Por favor comprendan que soy alguien que predica enfáticamente una expectativa más manejable y realista de lo que nuestros obispos y otros líderes pueden hacer. Especialmente creo que la amplia gama de demandas cívicas, profesionales y de otro tipo que sacan a los padres—incluidas, y especialmente, las madres—de los hogares donde se están criando hijos, constituye uno de los problemas más serios de la sociedad contemporánea. Y porque insisto en que los cónyuges e hijos merecen tiempo sagrado y comprometido con un esposo y padre, nueve de cada diez veces yo habría estado justo al lado de esa esposa diciéndole a su esposo que no contestara ese teléfono. Pero agradezco a mi manera, tanto como esa joven mujer a la suya, que en este caso ese buen hombre siguiera la inspiración del Espíritu y respondiera a su “llamado”, literalmente, su “llamado a servir”.
Testifico del hogar, la familia y el matrimonio, las posesiones humanas más preciosas de nuestra vida. Testifico de la necesidad de protegerlos y preservarlos mientras encontramos tiempo y maneras de servir fielmente en la Iglesia. En lo que espero sean raros momentos en que estas cosas parecen estar en conflicto, cuando enfrentamos una hora, un día o una noche de crisis en que el deber y la inspiración espiritual requieren nuestra respuesta, en esas situaciones rindo homenaje a cada esposa que alguna vez ha esperado sola mientras la cena se enfriaba, a cada esposo que ha preparado su propia cena—que con él como cocinero seguramente también estaba fría—y a cada hijo que alguna vez se ha sentido decepcionado por una excursión o un partido pospuesto que un padre tuvo que perderse inesperadamente (¡y que eso no ocurra muy seguido!).
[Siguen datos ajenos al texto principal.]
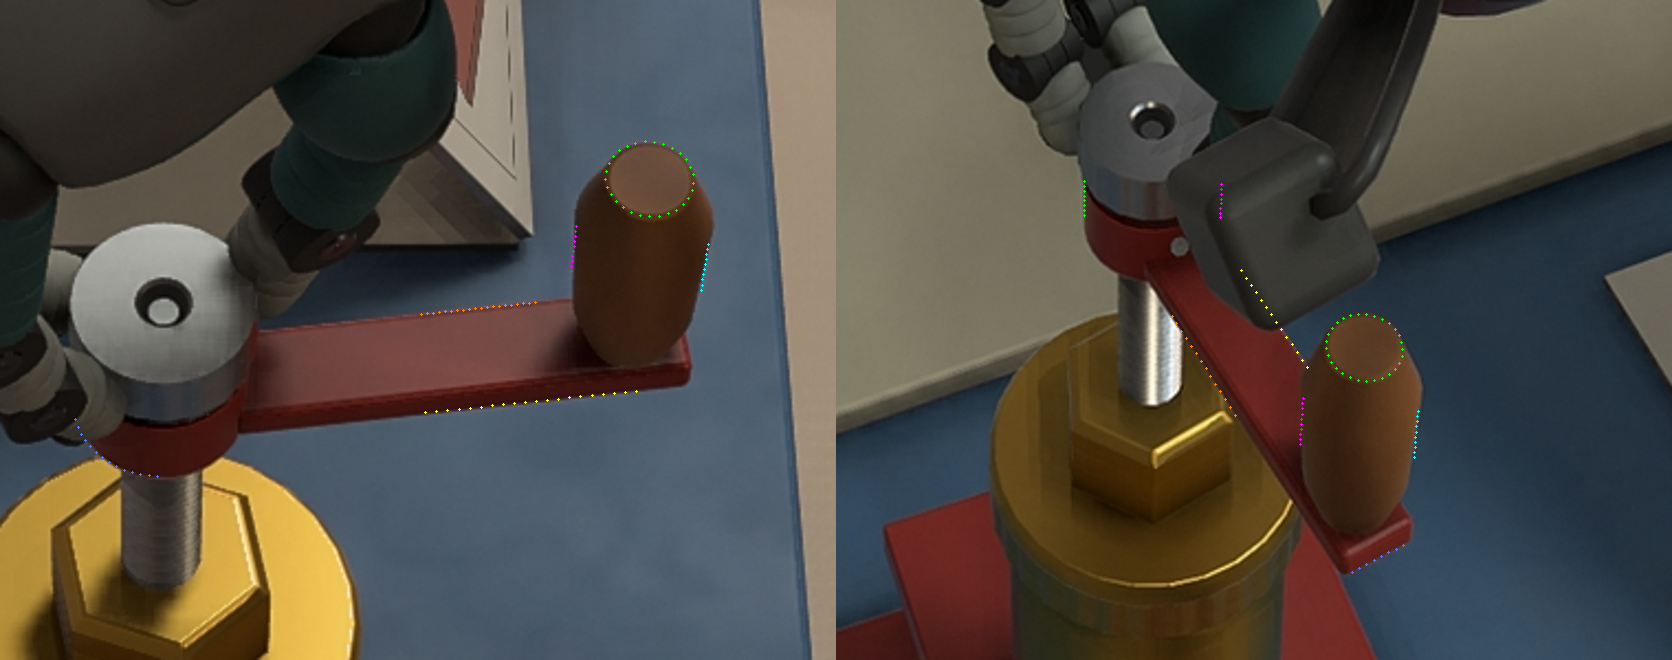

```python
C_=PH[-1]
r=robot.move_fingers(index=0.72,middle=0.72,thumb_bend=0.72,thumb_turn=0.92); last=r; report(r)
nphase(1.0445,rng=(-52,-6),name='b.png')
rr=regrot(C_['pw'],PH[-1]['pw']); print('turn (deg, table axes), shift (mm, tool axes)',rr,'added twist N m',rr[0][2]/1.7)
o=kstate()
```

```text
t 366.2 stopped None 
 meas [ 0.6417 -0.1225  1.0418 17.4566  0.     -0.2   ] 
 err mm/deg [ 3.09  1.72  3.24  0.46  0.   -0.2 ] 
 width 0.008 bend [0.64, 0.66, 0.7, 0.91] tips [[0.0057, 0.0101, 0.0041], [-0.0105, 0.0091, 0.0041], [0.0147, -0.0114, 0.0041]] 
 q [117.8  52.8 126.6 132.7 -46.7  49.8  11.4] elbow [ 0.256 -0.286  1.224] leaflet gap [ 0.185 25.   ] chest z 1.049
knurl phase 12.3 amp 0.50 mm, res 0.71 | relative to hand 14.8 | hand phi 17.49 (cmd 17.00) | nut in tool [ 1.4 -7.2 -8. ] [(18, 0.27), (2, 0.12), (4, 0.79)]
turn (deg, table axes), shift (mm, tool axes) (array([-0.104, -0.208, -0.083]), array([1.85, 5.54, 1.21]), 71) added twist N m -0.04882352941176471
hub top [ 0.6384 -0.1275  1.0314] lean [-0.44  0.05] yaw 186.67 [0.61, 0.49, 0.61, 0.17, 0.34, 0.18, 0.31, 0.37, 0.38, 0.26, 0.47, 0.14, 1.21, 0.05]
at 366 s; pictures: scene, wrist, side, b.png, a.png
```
Rindo homenaje a cada presidente de misión y su esposa, a sus hijos, y a cada pareja mayor llamada a servir con ellos, y a todos los demás que por una temporada se pierden nacimientos y bautismos, bodas y funerales, familia y momentos divertidos en respuesta a un “llamado a servir”. Agradezco a todos los que, en circunstancias desafiantes en toda la Iglesia, hacen lo mejor que pueden para edificar el reino de Dios en la tierra.
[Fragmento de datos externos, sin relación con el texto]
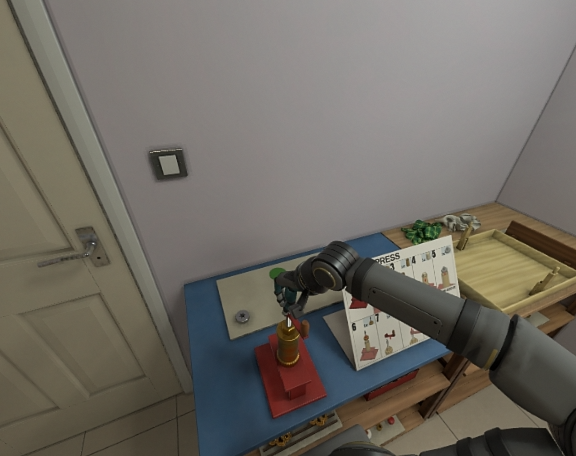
Testifico del sacrificio y del servicio del Señor Jesucristo, quien lo dio todo por nosotros y que, en ese espíritu de entrega, dijo: “Sígueme tú” (Juan 21:22). “Si alguno me sirve, sígame”, dijo, “y donde yo estuviere, allí también estará mi servidor; si alguno me sirviere, mi Padre le honrará” (Juan 12:26). Ese servicio inevitablemente conlleva decisiones difíciles sobre cómo equilibrar prioridades y cómo ser los discípulos que Él desea que seamos. Le agradezco por Su guía divina al ayudarnos a tomar esas decisiones y por asistirnos para encontrar la manera correcta para todos los involucrados. Le agradezco que “ciertamente llevó él nuestras enfermedades, y sufrió nuestros dolores” (Mosíah 14:4; véase Isaías 53:4), y que Él nos ha llamado a hacer lo mismo los unos por los otros.